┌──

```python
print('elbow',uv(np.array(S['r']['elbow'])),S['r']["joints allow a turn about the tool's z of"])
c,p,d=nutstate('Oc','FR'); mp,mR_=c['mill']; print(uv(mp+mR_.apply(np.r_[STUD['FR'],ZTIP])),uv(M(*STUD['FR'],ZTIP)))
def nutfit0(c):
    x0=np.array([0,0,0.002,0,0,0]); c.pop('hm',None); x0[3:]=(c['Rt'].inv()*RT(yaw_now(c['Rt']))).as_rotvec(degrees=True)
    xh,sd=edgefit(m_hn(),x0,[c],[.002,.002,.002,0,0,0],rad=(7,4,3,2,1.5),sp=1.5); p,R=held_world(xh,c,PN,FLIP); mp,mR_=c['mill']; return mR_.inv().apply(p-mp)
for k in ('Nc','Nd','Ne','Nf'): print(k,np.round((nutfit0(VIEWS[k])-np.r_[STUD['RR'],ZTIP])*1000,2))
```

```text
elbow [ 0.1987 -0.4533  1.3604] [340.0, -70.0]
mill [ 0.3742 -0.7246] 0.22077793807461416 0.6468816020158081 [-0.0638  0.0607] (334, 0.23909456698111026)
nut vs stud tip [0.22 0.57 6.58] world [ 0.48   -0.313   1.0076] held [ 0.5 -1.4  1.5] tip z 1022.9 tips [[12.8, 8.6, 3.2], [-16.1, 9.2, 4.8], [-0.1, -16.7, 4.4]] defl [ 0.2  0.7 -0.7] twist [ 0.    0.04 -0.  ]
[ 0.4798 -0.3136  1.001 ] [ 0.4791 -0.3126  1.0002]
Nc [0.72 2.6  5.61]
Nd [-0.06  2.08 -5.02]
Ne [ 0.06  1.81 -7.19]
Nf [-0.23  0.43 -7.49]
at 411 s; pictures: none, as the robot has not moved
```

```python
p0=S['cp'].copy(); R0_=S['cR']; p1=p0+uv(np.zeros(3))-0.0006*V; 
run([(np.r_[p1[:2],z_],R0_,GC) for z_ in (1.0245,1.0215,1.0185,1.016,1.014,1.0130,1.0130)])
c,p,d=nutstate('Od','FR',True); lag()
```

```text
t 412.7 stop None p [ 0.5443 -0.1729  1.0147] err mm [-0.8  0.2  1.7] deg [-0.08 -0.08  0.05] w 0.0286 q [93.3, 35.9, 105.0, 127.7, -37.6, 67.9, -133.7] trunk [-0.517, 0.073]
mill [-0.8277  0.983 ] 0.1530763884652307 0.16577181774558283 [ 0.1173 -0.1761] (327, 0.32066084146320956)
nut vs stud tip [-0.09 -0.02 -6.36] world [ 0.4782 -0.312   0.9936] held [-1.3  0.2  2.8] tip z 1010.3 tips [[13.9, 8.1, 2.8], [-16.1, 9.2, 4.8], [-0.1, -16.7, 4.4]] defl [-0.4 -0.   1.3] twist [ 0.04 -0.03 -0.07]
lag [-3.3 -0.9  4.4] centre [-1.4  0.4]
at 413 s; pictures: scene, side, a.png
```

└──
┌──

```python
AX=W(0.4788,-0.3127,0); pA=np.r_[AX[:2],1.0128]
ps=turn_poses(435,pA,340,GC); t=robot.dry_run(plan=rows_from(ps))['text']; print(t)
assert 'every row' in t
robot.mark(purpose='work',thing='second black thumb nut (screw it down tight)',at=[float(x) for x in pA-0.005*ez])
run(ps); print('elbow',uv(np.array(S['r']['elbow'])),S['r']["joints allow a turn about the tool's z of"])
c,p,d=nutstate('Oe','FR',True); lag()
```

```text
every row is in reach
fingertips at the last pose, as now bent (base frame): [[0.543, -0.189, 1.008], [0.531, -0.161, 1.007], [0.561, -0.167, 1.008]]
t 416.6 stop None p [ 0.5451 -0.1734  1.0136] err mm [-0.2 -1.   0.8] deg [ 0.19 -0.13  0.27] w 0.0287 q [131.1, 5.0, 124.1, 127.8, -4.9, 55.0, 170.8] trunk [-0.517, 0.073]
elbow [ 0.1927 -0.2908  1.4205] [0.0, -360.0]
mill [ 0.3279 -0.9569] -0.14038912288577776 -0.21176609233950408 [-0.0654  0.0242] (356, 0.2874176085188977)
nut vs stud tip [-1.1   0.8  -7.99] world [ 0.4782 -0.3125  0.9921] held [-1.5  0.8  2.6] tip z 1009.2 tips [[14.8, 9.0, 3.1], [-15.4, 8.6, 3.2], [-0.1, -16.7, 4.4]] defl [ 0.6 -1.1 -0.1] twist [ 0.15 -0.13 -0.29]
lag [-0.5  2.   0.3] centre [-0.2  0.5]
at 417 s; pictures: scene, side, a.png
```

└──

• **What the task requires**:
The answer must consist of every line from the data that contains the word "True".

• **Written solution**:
    x0=np.array([0,0,0.002,0,0,0]); c.pop('hm',None); x0[3:]=(c['Rt'].inv()*RT(yaw_now(c['Rt']))).as_rotvec(degrees=True)
c,p,d=nutstate('Od','FR',True); lag()
c,p,d=nutstate('Oe','FR',True); lag()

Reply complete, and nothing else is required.